January 12, 2025 - 4:00pm

All over the globe, in neglected cemeteries, lie Anglican missionaries who left behind home and hearth and family to take the Christian Gospel to distant parts of the world. To borrow the poet Rupert Brooke’s immortal words, there are many corners of many foreign fields that are forever the Church of England. These efforts were at their height in the 19th century, when the expansion of the European empires opened up new possibilities for evangelists.

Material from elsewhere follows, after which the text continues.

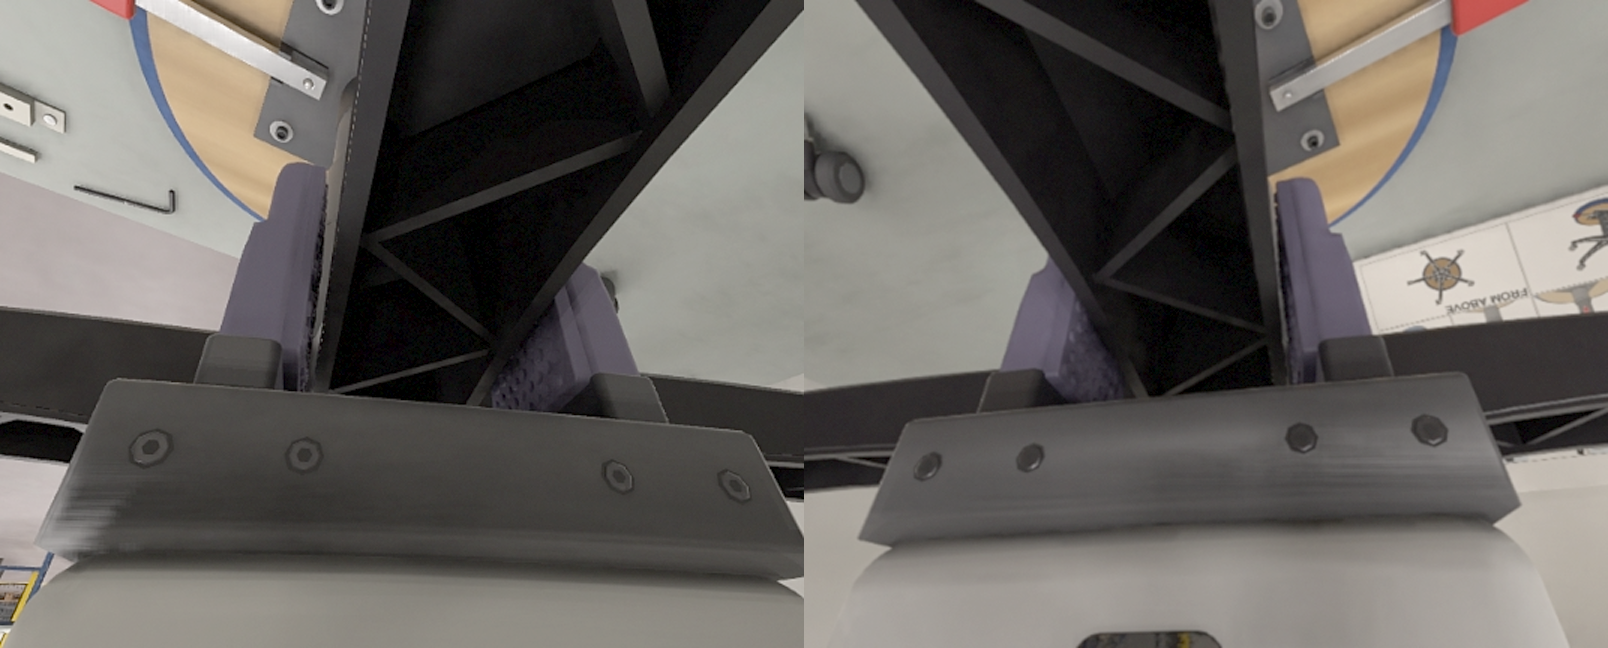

Such is the root of the Anglican Communion, by some measures the world’s third-largest Christian denomination, originally formed more than 150 years ago. There have always been tensions and disagreements, but two particular transformations — the dissolution of the British Empire, and the rapid spread of liberal moral views in Western churches — have gradually undermined the traditional view that the Archbishop of Canterbury was in some sense the head of the Communion, primus inter pares.

Now it seems that this loss of confidence in Canterbury as the focal point for Anglican unity may be formalised in new plans for the leadership of the Communion. The Times reports that in future the role of head of the Communion may be shared, on a rotating basis, similar to the presidency of the European Council which cycles between EU members.

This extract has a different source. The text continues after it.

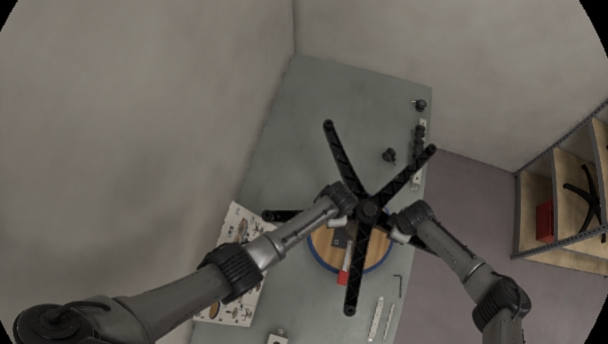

This kind of development has been on the cards for a very long time. Disagreements over sex, marriage, gender and — to a lesser extent — women’s ordination have laid bare deep and irreconcilable differences between and within various national churches. The Anglican churches of the old “white dominions” of Canada, New Zealand and Australia, as well as America’s Episcopal Church (TEC), have largely yielded, in practice if not in formal doctrine, to the dogmas of social liberalism.

In other nations — those in which a majority of all practising Anglicans live — there has been no such adjustment to post-Sixties norms, and attempts by Anglicans from the developed world to export liberal theology have been regarded, not always unjustly, as a new form of imperialism. Coincidentally or not, these countries tend to have very well-attended churches. It is an over-simplification to say that Western churches have most of the money and the implicit expectation that they get to set the agenda, while the Global South has the vitality, the numbers, and the doctrinal rigour, but it is, as they say, directionally correct.

There are already well-established dissenting blocs within the Communion, such as the Global Fellowship of Confessing Anglicans (GAFCON) and the Global South Fellowship of Anglican Churches (GSFA), who have both declared themselves opposed to the revisionism coming from the English-speaking world. Individual churches that have fully broken away from the Communion have also aligned themselves with such groups. In 2023, 10 Anglican archbishops declared themselves to be in “impaired communion” with the Church of England after the authorisation of blessings for same-sex relationships.

If this proposal is adopted, then, it is more a case of bowing to the inevitable and recognising implacable facts on the ground, than a bold new experiment. The era of British cultural dominance within the Anglican world has long passed. With the Empire a fading memory, believers around the world are no longer willing to be ordered around by bishops from countries where observance is in sharp decline, and who have lost their confidence in the Christian moral order.


Niall Gooch is a public sector worker and occasional writer who lives in Kent.